竜飛岬は、青函トンネルの海底部工事の坑口にあたり、この地に記念館がある。記念館では、構想から完成までを音と映像、それに資料パネル、立体モデルなどでわかりやすく展示公開している。また海底下140mの坑道まで、日本一短い私鉄の「青函トンネル竜飛斜坑線」のケーブルカーで、わずか8分で下りることができる。

青函トンネルは、本州の青森県今別町浜名と北海道知内町湯の里を結ぶ、JR北海道の鉄道トンネルである。津軽海峡の海底下約100mの地中を穿って設けられたトンネルで、全長は53.85 kmである。これは昭和63年(1988)の開業から2012年現在まで、交通機関用のトンネルとしては世界一の長さである。新幹線規格で建設されており、将来北海道新幹線も通る予定になっている。

トンネル内には、列車火災事故などに対処するため、吉岡海底駅と竜飛海底駅の2つの駅があり、見学を行う一部の列車の乗客に限り乗降できる。また、青函トンネルは通信の大動脈でもあり、光ファイバーケーブルが敷設されており、北海道と本州を結ぶ電信、電話の重要な管路となっている。昭和38年(1963)着工、昭和63年(1988)開通した。工事全体での殉職者は34名、竜飛岬に殉職者の慰霊碑が建っている。

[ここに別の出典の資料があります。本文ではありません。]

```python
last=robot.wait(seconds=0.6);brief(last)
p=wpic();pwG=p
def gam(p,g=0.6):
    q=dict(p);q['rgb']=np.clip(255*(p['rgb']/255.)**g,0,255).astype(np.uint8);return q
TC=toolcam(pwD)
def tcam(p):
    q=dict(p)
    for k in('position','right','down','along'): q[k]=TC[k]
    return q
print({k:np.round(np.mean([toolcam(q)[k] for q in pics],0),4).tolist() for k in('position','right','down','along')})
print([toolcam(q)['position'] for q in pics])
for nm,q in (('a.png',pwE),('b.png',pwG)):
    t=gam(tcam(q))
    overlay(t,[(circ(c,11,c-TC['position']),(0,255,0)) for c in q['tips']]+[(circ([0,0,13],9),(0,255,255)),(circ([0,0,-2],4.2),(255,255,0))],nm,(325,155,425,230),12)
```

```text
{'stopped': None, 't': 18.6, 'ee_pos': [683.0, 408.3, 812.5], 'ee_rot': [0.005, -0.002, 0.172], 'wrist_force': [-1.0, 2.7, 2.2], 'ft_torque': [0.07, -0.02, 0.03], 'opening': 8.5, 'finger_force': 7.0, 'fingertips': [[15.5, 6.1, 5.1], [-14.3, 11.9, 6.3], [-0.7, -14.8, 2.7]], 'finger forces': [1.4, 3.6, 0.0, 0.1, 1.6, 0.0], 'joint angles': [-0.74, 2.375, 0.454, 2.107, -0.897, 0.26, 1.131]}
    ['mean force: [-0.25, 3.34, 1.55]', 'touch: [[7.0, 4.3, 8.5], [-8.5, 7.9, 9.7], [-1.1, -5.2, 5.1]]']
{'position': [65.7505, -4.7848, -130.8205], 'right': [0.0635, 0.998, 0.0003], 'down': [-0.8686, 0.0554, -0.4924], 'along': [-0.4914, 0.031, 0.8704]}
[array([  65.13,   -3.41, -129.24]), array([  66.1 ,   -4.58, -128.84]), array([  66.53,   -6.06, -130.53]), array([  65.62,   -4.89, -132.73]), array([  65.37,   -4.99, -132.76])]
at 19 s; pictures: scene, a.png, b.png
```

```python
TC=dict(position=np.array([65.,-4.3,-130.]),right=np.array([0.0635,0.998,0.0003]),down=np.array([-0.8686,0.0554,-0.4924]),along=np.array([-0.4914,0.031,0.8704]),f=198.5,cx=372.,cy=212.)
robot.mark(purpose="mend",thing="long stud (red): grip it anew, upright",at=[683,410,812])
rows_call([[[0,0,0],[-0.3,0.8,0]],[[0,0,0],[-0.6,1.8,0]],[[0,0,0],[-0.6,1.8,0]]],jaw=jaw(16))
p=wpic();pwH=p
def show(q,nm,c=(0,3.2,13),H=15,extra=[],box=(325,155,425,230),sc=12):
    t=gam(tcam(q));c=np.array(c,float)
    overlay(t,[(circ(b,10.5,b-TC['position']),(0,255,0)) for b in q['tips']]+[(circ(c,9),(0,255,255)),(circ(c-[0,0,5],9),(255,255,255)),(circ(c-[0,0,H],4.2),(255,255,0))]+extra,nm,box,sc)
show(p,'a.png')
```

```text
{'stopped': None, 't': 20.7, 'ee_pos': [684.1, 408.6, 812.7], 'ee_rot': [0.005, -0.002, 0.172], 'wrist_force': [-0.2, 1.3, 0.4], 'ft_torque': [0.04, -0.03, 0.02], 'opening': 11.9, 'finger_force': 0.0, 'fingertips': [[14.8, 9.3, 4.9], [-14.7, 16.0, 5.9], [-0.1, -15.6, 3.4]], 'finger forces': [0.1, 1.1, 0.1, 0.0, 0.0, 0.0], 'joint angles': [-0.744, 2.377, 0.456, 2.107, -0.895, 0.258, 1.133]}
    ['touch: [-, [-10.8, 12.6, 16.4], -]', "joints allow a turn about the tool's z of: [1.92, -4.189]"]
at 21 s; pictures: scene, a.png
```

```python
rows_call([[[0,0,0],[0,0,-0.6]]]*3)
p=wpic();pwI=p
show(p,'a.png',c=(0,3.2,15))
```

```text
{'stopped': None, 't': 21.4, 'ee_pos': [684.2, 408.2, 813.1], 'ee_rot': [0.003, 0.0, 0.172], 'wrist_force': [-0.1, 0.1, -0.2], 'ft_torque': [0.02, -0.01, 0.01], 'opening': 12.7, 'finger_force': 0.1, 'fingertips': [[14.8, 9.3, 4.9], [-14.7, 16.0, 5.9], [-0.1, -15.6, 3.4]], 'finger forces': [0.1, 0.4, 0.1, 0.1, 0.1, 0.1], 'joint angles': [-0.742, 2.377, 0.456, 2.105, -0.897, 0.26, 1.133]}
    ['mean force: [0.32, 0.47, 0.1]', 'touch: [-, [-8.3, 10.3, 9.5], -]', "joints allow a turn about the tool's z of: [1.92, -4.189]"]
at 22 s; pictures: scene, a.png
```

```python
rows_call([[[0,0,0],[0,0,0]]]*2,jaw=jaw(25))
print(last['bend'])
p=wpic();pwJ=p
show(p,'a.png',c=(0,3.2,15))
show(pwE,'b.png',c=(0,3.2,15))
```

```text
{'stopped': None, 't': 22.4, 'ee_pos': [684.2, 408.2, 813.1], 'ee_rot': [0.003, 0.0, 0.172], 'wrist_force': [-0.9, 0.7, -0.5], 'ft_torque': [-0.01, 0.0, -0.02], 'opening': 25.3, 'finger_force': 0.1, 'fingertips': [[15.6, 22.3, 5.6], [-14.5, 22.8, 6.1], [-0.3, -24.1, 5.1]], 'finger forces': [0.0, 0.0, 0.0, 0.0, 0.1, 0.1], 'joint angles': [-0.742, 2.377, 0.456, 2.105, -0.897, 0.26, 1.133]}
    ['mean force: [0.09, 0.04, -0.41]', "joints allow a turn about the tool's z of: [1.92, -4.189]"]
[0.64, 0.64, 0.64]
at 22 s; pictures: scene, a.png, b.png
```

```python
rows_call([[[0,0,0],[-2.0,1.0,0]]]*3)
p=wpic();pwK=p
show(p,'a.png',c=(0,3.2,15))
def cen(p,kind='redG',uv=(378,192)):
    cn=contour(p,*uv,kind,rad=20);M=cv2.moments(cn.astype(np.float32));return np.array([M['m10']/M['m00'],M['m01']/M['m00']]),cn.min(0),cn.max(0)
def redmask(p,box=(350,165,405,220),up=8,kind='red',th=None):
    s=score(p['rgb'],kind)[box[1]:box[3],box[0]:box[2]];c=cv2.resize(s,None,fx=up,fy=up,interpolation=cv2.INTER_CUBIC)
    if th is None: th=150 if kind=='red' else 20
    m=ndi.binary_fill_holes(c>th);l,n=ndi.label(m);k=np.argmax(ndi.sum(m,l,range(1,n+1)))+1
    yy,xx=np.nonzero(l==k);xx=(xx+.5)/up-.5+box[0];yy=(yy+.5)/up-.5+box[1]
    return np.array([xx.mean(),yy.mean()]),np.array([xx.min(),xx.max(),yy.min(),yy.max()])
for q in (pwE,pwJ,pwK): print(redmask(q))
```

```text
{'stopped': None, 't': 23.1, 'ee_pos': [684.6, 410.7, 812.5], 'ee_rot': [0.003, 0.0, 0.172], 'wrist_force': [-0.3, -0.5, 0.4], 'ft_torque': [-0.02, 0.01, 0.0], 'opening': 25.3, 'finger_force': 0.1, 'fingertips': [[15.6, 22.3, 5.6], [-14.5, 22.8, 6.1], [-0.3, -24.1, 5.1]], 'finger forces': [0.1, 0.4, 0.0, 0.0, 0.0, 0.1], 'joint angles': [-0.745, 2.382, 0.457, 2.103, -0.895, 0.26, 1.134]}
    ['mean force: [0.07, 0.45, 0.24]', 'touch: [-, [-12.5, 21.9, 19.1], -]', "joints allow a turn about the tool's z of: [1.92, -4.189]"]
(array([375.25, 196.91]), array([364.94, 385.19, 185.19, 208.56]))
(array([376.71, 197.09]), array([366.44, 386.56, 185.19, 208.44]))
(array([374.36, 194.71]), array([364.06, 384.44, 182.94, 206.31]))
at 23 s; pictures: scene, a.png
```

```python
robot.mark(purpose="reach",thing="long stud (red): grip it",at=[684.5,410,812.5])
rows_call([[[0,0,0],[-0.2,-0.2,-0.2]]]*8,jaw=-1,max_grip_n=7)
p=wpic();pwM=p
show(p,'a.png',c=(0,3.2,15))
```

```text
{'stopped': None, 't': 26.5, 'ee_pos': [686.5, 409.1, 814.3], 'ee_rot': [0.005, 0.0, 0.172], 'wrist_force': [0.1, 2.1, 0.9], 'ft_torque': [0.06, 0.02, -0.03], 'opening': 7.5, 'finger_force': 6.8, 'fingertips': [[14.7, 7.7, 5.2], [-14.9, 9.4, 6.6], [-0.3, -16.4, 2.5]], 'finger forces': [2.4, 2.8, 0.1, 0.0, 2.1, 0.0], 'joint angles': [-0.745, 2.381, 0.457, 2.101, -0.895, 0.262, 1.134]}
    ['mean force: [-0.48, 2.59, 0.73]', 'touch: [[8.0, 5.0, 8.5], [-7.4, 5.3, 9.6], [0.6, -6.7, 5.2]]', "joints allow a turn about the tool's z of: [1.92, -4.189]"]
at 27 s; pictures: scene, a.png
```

かつては、青森駅と函館駅を結ぶ鉄道連絡船として青函連絡船が運航されていた。しかし、1950年代には、朝鮮戦争によるものと見られる浮流機雷がしばしば津軽海峡に流入し、また昭和29年(1954)9月に、台風により洞爺丸他4隻が遭難するなどの事故が相次いで発生した。これらを受けて、太平洋戦争前からあった本州と北海道をトンネルで結ぶ構想が一気に具体化した。

当初は在来線規格での設計であったが、整備新幹線計画に合わせて新幹線規格に変更され建設された。トンネルは在来工法により建設され、工事費は周辺工事も含めて約9,000億円に上った。しかし完成時には北海道新幹線の建設が凍結になり、旅客輸送は既に航空機が9割を占め、完成後も大量の湧水を汲み上げる必要があるなど維持コストも大きいことから、放棄した方が経済的であるなどの議論があり、「無用の長物」、「泥沼トンネル」などと揶揄されたこともあった。

しかし、開通後は北海道-本州間の貨物輸送に重要な役割を果たしており、天候に影響されない安定した安全輸送が可能となっている。特に北海道の農産物の輸送量が飛躍的に増加するなど、JR北海道にとっては赤字事業であるものの外部効果は高い。